Detto, o meglio, letto questo, se è vero che a pensar male si fa peccato è anche vero, però, che, spesso, a pensar male ci si azzecca e allora mi permetto di avanzare una ipotesi né peregrina ma nemmeno troppo fantasiosa: non è che, per caso, qui si sta tentando di prendere alcuni piccioni con una fava sola? Primo piccione: spargere il terrore per mantenere il controllo, spingere le vaccinazioni e le segregazioni. Secondo piccione: tirare l’ennesima volata a bigpharma. Terzo piccione: distogliere l’attenzione dagli effetti avversi del profarmaco genico, slatentizzazione del VZV, a una nuova pandemia, spacciando tali effetti avversi come infezione da vaiolo delle scimmie giocando sulle similitudini cliniche delle due affezioni.
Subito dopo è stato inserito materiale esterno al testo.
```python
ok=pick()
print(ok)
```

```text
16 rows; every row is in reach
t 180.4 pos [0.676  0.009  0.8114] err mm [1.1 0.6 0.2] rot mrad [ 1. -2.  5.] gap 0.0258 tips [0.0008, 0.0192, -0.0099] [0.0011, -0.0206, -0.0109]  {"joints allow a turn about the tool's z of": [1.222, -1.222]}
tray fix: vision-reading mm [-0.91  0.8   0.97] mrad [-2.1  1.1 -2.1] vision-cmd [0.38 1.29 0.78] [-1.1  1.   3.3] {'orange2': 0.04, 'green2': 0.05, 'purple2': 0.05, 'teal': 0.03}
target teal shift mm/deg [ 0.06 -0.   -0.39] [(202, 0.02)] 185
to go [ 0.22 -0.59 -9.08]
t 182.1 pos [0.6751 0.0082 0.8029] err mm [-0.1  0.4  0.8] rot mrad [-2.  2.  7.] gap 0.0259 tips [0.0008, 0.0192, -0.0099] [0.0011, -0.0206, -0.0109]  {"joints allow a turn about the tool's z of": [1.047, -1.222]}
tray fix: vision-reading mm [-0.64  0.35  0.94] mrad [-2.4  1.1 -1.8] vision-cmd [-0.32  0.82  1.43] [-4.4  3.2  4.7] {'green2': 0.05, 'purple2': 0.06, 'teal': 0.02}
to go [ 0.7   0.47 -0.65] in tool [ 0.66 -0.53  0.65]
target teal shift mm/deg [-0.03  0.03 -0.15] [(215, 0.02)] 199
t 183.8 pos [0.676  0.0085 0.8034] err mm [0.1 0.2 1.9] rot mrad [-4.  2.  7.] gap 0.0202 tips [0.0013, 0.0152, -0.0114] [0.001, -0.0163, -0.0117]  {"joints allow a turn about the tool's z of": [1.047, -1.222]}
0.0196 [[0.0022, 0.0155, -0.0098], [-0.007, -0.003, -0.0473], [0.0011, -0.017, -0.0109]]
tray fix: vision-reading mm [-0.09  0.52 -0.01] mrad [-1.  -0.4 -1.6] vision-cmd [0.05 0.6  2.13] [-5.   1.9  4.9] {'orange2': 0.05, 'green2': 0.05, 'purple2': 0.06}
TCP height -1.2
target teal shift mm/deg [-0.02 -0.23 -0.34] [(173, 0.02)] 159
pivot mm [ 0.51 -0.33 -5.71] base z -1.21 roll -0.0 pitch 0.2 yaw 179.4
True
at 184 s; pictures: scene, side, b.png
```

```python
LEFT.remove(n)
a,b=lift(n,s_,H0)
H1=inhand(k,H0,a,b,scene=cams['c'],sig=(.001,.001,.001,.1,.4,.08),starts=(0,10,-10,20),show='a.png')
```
Cioè, si tace la verità sugli effetti avversi del profarmaco, negandola contro ogni evidenza, ma dato che tali effetti avversi ci sono e non si può dire che non ci sono perché sono evidenti, allora si arriva a tentare di costruire una situazione in cui si potrà dire che è il nuovo virus, la nuova pandemia, a causare i danni del vecchio vaccino senza doverli riconoscere come tali. Mica male no?!